Fulacht fia, Kyle, Co. Tipperary
Co. Tipperary |
Settlement Sites
Sitting in a field of improved pasture in Kyle, County Tipperary, this ancient cooking site has the quietly compelling shape of something half-remembered.
The crescent form of the mound, roughly seventeen metres at its widest, is characteristic of the fulacht fia, a type of prehistoric outdoor cooking place found in considerable numbers across Ireland. The mound itself is composed of heat-shattered stone and dark, charcoal-rich soil, the accumulated debris of countless episodes of fire-lighting, stone-heating, and water-boiling. At the centre of the crescent sits the trough, approximately five metres across and nearly a metre deep in places, open to the south-southwest. The standard interpretation is that stones were heated in a nearby fire, then dropped into a water-filled trough to bring it rapidly to the boil. Repeated use fractured the stones, and the spent fragments were gradually piled to either side, forming the characteristic horseshoe shape still visible today.

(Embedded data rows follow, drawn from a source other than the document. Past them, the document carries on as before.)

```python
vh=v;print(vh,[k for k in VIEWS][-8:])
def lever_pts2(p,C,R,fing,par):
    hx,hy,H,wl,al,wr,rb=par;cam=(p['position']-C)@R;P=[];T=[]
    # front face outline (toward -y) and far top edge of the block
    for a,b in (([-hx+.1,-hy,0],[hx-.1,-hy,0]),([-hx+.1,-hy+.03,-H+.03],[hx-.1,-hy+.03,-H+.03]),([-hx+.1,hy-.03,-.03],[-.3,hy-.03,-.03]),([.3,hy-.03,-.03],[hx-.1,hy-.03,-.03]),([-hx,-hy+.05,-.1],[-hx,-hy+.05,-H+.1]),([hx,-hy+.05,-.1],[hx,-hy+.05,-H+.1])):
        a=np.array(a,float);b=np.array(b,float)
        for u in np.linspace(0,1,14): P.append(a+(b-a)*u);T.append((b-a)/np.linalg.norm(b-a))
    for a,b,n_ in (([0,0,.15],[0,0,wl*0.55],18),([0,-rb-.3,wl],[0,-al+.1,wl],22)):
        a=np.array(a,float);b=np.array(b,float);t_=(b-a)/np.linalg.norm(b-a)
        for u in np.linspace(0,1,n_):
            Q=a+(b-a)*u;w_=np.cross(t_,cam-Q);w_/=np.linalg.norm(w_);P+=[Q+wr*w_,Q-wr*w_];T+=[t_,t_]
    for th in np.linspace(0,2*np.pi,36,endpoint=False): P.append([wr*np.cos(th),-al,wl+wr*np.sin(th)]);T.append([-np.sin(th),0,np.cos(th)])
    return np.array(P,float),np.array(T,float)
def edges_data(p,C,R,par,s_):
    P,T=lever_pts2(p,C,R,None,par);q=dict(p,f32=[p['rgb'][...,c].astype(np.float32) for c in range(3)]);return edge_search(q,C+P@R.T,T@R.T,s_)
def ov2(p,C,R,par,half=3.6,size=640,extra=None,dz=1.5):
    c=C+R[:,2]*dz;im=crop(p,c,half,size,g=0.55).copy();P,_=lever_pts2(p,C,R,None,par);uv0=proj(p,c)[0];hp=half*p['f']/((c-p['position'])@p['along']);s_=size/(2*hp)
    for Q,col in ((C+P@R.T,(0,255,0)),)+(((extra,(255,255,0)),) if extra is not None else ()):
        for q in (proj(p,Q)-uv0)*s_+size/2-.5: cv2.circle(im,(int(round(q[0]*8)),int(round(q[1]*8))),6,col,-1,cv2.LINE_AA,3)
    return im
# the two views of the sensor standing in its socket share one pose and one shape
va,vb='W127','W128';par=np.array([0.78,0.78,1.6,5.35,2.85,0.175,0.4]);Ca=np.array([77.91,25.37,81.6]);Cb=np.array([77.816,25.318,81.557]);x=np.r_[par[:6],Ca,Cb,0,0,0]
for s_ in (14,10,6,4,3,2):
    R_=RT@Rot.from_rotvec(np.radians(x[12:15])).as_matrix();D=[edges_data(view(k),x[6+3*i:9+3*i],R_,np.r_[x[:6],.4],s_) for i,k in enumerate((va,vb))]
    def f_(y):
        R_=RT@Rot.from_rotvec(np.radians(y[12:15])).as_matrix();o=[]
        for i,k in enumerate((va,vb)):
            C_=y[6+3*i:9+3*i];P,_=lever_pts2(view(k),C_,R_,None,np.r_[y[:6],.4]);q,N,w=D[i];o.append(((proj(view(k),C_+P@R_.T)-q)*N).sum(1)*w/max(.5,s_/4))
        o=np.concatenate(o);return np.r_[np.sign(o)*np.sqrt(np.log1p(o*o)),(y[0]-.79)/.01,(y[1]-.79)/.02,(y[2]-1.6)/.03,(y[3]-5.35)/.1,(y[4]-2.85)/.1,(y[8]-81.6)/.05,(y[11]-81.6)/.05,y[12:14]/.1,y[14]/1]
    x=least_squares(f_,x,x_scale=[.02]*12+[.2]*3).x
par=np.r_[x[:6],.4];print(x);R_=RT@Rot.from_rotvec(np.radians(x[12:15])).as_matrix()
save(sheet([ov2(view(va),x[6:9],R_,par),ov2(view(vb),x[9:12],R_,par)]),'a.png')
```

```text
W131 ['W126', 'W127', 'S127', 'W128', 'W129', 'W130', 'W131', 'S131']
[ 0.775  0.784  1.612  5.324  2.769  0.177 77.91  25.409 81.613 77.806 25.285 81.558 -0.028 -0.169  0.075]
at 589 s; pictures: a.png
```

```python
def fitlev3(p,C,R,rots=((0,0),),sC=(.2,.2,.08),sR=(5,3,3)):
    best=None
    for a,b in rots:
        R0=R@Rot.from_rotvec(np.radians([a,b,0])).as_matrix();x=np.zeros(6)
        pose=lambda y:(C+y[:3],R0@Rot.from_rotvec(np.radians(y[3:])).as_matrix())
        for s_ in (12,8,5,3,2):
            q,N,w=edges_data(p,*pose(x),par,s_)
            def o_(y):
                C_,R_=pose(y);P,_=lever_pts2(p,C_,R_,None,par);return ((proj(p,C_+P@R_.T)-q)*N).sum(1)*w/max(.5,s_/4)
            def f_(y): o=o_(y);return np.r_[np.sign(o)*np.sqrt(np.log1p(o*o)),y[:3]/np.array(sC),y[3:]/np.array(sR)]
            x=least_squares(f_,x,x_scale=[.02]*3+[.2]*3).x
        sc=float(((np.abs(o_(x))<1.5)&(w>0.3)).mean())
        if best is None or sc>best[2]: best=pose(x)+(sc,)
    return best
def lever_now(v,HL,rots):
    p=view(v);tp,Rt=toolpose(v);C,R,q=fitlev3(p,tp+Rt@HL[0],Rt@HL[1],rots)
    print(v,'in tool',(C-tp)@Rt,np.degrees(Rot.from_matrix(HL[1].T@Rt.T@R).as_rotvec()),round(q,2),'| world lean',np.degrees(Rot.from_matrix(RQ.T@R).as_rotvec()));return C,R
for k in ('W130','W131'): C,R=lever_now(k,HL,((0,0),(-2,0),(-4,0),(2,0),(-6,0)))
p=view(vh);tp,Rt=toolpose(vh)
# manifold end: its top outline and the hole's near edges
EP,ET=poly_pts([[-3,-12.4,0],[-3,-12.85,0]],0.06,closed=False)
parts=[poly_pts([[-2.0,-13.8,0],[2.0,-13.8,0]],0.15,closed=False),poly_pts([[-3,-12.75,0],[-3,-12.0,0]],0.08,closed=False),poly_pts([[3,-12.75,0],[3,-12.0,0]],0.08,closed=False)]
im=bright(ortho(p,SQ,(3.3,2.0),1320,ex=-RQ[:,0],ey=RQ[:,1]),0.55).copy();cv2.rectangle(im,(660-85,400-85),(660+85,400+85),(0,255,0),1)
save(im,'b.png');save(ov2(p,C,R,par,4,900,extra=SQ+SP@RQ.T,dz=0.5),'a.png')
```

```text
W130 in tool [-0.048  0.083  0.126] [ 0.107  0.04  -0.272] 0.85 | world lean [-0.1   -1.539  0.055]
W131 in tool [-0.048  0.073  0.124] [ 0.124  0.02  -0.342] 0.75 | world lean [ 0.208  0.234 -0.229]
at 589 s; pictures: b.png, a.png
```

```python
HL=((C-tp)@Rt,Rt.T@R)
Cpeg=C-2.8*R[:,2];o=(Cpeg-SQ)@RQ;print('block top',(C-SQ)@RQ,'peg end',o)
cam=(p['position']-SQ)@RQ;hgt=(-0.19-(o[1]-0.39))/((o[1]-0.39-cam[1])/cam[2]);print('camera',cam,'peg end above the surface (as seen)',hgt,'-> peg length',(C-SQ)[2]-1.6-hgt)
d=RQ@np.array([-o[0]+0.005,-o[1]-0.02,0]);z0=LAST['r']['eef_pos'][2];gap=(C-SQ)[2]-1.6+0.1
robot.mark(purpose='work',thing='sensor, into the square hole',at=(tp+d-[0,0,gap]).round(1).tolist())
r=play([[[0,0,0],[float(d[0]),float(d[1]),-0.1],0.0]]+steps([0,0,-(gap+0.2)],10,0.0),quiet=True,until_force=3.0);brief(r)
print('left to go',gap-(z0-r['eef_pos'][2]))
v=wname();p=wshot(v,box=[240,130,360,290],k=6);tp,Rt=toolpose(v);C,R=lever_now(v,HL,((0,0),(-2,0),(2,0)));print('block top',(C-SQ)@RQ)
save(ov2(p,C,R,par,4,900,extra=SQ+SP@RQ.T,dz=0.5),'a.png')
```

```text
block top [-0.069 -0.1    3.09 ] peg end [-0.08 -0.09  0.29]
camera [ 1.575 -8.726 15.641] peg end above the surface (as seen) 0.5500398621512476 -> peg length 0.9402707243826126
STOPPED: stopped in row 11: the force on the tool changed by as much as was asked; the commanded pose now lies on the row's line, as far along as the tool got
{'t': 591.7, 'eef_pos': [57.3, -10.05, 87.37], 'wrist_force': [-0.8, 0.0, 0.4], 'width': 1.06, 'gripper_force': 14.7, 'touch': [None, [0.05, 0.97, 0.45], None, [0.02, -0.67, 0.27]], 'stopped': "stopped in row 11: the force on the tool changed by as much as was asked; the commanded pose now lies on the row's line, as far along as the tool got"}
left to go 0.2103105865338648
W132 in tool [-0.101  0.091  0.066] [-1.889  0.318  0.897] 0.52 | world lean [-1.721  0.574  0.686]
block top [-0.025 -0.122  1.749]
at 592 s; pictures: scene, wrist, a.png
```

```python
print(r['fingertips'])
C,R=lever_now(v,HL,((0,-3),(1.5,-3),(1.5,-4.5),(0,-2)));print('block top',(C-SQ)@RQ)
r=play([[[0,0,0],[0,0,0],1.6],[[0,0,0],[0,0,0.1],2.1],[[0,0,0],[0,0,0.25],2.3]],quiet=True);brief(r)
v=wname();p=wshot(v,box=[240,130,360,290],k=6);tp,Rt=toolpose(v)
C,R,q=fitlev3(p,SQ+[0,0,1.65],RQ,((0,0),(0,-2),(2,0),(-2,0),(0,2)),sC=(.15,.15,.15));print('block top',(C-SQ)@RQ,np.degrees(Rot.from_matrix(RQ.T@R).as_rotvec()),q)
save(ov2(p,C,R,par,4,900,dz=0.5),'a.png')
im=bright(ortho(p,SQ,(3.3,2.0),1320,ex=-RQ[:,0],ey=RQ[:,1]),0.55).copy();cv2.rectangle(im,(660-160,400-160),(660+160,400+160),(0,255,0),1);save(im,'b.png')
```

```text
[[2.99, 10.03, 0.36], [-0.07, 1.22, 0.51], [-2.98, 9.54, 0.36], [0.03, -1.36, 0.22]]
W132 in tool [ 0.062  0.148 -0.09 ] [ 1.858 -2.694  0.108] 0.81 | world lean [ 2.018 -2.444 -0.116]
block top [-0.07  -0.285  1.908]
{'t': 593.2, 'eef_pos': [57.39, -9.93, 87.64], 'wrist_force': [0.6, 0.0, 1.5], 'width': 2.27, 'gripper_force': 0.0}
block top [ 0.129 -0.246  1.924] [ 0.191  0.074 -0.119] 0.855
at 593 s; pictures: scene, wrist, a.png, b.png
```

The mound itself is well-preserved toward its northern rear, where it reaches a height of 0.7 metres and a width of just over nine metres, tapering as the arms extend outward. The eastern and southern sectors have been truncated by a field fence, so the original extent is not fully legible from ground level. Most fulachta fiadh date to the Bronze Age, broadly speaking the period from around 2000 to 600 BC, though some examples in Ireland extend beyond those boundaries. What gives this particular site an additional point of interest is local information suggesting that a natural spring lies close to the southeast, within the young forestry that now flanks the monument on two sides. Access to a reliable water source is considered essential to the functioning of these sites, and the proximity of a spring here fits neatly with what the archaeology of fulachta fiadh elsewhere consistently shows.